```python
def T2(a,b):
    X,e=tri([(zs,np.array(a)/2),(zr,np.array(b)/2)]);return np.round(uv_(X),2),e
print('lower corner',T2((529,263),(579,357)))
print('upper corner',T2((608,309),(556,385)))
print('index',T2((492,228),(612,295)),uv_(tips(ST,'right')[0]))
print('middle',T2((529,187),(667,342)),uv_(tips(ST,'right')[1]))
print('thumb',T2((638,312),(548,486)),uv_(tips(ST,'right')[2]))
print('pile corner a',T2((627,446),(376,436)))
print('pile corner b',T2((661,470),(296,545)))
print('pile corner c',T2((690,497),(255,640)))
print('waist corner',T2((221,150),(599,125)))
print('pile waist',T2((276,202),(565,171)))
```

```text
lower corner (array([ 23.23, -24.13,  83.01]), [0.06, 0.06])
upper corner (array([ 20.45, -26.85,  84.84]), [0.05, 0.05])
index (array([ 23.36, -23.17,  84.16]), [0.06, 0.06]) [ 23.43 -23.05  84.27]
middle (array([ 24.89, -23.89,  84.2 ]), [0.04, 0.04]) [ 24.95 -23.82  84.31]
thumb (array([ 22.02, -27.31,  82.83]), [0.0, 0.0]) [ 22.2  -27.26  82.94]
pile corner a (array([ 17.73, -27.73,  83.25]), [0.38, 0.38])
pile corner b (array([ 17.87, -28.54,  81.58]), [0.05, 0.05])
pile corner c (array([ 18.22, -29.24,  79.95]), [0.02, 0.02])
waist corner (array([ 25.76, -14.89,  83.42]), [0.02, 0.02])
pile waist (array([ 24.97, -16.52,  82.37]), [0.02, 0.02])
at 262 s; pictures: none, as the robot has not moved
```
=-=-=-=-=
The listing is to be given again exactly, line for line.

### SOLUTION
```python
def T2(a,b):
    X,e=tri([(zs,np.array(a)/2),(zr,np.array(b)/2)]);return np.round(uv_(X),2),e
print('lower corner',T2((529,263),(579,357)))
print('upper corner',T2((608,309),(556,385)))
print('index',T2((492,228),(612,295)),uv_(tips(ST,'right')[0]))
print('middle',T2((529,187),(667,342)),uv_(tips(ST,'right')[1]))
print('thumb',T2((638,312),(548,486)),uv_(tips(ST,'right')[2]))
print('pile corner a',T2((627,446),(376,436)))
print('pile corner b',T2((661,470),(296,545)))
print('pile corner c',T2((690,497),(255,640)))
print('waist corner',T2((221,150),(599,125)))
print('pile waist',T2((276,202),(565,171)))
```

```text
lower corner (array([ 23.23, -24.13,  83.01]), [0.06, 0.06])
upper corner (array([ 20.45, -26.85,  84.84]), [0.05, 0.05])
index (array([ 23.36, -23.17,  84.16]), [0.06, 0.06]) [ 23.43 -23.05  84.27]
middle (array([ 24.89, -23.89,  84.2 ]), [0.04, 0.04]) [ 24.95 -23.82  84.31]
thumb (array([ 22.02, -27.31,  82.83]), [0.0, 0.0]) [ 22.2  -27.26  82.94]
pile corner a (array([ 17.73, -27.73,  83.25]), [0.38, 0.38])
pile corner b (array([ 17.87, -28.54,  81.58]), [0.05, 0.05])
pile corner c (array([ 18.22, -29.24,  79.95]), [0.02, 0.02])
waist corner (array([ 25.76, -14.89,  83.42]), [0.02, 0.02])
pile waist (array([ 24.97, -16.52,  82.37]), [0.02, 0.02])
at 262 s; pictures: none, as the robot has not moved
```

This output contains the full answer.